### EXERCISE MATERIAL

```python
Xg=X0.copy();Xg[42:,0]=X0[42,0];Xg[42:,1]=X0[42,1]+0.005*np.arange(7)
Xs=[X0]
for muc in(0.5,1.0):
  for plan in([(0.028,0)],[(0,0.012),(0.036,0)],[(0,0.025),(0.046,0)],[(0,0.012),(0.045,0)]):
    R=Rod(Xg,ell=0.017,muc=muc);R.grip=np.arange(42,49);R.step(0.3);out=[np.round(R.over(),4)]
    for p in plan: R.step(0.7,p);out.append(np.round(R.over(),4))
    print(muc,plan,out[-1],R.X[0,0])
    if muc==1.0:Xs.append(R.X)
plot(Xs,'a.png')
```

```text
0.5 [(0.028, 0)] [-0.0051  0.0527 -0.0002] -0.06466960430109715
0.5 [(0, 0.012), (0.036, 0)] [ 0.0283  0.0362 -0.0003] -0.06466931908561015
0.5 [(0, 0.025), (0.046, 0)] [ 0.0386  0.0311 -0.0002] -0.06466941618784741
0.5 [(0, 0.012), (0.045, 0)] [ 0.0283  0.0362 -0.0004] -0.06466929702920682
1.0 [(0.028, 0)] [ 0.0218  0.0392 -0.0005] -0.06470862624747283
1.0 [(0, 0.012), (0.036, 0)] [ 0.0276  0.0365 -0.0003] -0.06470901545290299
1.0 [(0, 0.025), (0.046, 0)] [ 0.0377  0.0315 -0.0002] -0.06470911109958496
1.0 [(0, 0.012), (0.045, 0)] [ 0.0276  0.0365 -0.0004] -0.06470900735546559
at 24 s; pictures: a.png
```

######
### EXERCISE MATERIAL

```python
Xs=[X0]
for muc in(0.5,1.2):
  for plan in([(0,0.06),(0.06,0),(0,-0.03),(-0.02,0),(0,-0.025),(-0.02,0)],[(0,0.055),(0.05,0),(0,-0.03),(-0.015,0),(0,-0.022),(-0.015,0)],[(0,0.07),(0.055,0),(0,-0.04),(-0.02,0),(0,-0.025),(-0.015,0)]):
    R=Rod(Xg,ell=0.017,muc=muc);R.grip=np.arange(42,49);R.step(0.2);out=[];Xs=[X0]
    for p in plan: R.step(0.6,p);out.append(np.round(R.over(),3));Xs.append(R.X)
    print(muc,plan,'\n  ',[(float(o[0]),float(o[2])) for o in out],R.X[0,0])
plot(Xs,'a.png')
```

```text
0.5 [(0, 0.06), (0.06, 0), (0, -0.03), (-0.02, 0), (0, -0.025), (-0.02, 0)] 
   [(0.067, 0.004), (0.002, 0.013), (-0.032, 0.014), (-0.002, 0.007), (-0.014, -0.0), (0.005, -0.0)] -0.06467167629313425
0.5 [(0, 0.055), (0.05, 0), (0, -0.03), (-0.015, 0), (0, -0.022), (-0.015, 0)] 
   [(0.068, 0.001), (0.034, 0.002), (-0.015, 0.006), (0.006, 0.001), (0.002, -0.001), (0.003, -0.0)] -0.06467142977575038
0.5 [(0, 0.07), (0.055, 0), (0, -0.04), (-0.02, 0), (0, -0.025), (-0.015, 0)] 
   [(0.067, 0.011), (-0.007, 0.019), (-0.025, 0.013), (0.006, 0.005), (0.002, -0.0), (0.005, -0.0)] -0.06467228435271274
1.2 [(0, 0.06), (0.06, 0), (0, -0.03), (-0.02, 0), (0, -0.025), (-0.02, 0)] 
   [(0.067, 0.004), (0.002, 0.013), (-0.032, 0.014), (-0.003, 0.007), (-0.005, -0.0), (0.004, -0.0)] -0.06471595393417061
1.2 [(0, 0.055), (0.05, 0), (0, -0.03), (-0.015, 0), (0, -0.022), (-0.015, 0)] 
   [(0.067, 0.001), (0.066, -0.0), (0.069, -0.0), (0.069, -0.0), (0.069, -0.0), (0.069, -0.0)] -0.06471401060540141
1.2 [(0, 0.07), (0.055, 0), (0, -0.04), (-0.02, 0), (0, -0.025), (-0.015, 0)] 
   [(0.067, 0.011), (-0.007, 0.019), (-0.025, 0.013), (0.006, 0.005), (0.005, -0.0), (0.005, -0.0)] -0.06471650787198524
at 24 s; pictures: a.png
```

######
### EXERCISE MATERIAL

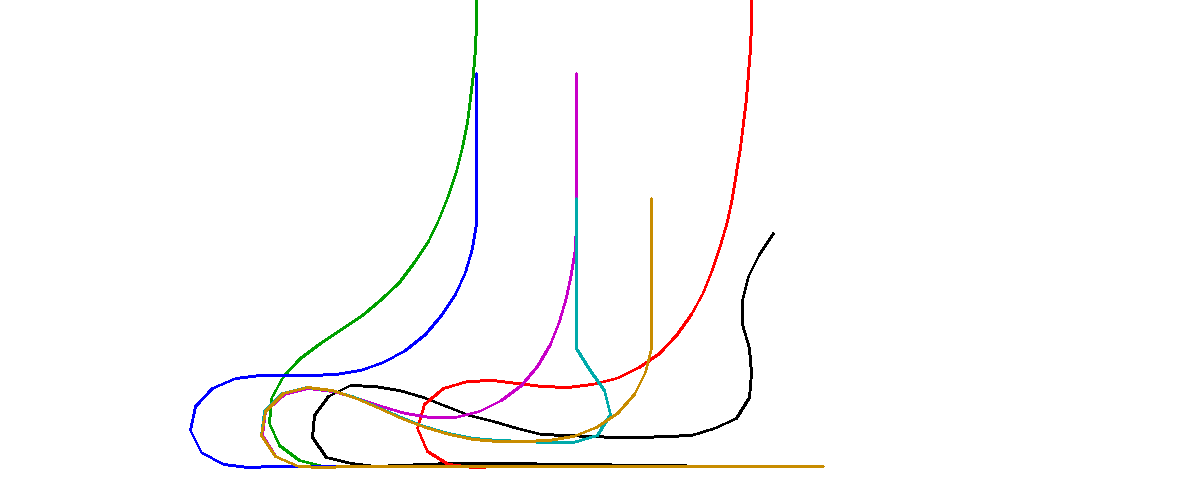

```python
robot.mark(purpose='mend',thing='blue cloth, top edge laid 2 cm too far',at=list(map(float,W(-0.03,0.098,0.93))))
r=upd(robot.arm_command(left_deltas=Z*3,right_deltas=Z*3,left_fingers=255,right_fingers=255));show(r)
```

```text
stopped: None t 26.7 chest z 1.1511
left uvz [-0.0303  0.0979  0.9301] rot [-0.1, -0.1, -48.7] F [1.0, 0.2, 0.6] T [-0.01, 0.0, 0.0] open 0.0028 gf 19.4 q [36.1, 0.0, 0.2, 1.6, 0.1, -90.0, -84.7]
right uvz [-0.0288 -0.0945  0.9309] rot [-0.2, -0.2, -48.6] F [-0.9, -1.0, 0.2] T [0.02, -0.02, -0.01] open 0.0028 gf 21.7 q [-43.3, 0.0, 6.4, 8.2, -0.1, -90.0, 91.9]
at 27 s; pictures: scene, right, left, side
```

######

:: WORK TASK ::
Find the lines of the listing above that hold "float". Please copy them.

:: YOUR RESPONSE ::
    print(muc,plan,'\n  ',[(float(o[0]),float(o[2])) for o in out],R.X[0,0])
robot.mark(purpose='mend',thing='blue cloth, top edge laid 2 cm too far',at=list(map(float,W(-0.03,0.098,0.93))))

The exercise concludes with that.